Wounded, the witch tells her former mentor that she could have taken him to the Land Without Magic by simply using her silver slippers, then swears vengeance on him. (Zelena, in my dreams, pointing to her shoes: “Say goodbye to THESE, Rumpel!”). Z then returns to the Emerald City so she can give the Wizard a piece of her mind. Of course, it’s not long before Zelena tears down the Wizard’s curtain and reveals him as Walsh, nothing more than a humbug from Kansas with magically thick eyebrows but no actual magic to speak of.
Zelena’s feeling too vindictive to simply allow Walsh to continue swindling the people of Oz. So she decides instead to transform the “Wizard” into a loyal servant, drawing her inspiration from a poster of a monkey that hangs in Walsh’s hiding spot. Good thing it didn’t happen to picture, like, a manatee. Zelena swears also to devote all her time to taking down Regina, whom she bizarrely blames for everything that’s gone wrong in her life. Just as she’s promising to find a magical way to prevent Regina’s birth, the green patch on her neck grows and grows until her entire body’s gone jade. Man, good luck trying to find foundation in the drug store now.

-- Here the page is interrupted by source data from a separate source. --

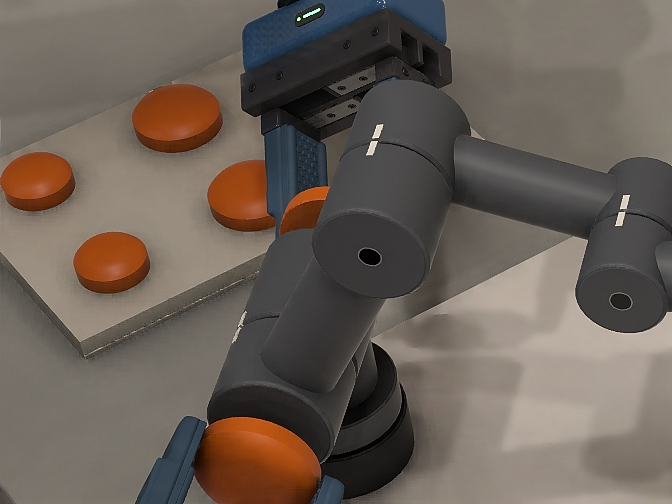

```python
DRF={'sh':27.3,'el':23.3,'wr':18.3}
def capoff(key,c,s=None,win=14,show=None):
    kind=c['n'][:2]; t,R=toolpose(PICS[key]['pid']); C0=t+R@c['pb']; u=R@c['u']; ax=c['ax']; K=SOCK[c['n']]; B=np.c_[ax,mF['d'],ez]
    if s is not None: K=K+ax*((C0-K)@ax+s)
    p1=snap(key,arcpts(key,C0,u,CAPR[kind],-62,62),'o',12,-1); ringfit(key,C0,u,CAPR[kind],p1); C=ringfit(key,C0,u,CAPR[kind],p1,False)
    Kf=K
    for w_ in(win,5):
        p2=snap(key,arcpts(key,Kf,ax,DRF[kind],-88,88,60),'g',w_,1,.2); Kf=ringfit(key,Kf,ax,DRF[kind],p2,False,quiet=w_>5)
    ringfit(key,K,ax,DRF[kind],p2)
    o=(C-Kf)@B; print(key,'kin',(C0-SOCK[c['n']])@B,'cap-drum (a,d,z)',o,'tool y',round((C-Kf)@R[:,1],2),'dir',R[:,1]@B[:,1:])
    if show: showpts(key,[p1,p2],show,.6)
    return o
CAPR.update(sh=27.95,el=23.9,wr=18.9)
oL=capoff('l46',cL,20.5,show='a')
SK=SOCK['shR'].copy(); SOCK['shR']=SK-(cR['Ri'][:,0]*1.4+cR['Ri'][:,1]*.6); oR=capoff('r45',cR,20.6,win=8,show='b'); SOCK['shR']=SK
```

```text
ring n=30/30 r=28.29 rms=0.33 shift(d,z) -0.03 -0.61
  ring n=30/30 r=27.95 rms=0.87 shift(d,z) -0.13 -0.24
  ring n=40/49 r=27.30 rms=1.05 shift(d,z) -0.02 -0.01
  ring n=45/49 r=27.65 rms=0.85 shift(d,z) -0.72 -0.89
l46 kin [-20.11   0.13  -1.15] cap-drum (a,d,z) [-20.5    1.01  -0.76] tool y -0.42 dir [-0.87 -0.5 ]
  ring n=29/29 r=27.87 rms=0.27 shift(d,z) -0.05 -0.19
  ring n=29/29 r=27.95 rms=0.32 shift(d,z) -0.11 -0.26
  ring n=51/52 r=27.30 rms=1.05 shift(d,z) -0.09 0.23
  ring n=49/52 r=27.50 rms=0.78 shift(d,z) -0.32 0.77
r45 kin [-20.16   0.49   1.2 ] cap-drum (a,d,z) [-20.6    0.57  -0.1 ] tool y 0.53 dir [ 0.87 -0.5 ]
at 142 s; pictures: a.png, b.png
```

Meanwhile, in present-day Storybrooke, Once pays fitting tribute to the fallen Neal by devoting a long, wordless sequence to his somber funeral. It’s a nicely done scene that gives this death more weight than the ones that have preceded it — though the effect is ruined somewhat when Zelena swans into Granny’s, declaring that since her cover’s blown, she might as well fight Regina in the town square that night. What are you, Z — a witch, or a schoolyard bully?
NEXT: You gotta have heart
Zelena also chooses this moment to remind Regina (and the rest of us) that she and the Evil Queen share a mother. Present-day Regina, to her credit, is a lot more skeptical of this bombshell’s veracity than Recent Past Regina was. (Her best barb: “I think my mother would tell me if she had a lovechild with the Scarecrow.” Don’t give the writers any ideas, Regina.)
A snoop through Cora’s crypt, however, changes everything. There, Regina rediscovers a letter she’d seen many times in her youth. It’s a note Rumpelstiltskin wrote to Cora, praising the woman’s “firstborn” for her extraordinary magical abilities. All her life, Regina thought that she was the subject of the letter; the idea gave her comfort and solace. But as she informs a sympathetic Robin Hood, Regina knows now that she’s been mistaken — Rump was actually talking about Zelena all along. We’re totally building up to a gigantic Jacob vs. Man in Black blowout, aren’t we?
So Regina and Zelena are scheduled for pistols at dawn — er, magic at dusk — and the only being in Storybrooke who may be able to help the side of good is currently under Zelena’s thrall. Even Belle’s unconditional love isn’t enough to tear the Dark One away from the keeper of his dagger. (Believe me, she tried.) Everything comes to a head that evening, just as Zelena declared it would. The sisters meet in the center of town; every other main character is there to watch their brawl, because Storybrooke really is just a haven for overgrown elementary schoolers. There is much over-the-top quippery; you can tell these two are related because of how they both love snarling insults before lobbing spells.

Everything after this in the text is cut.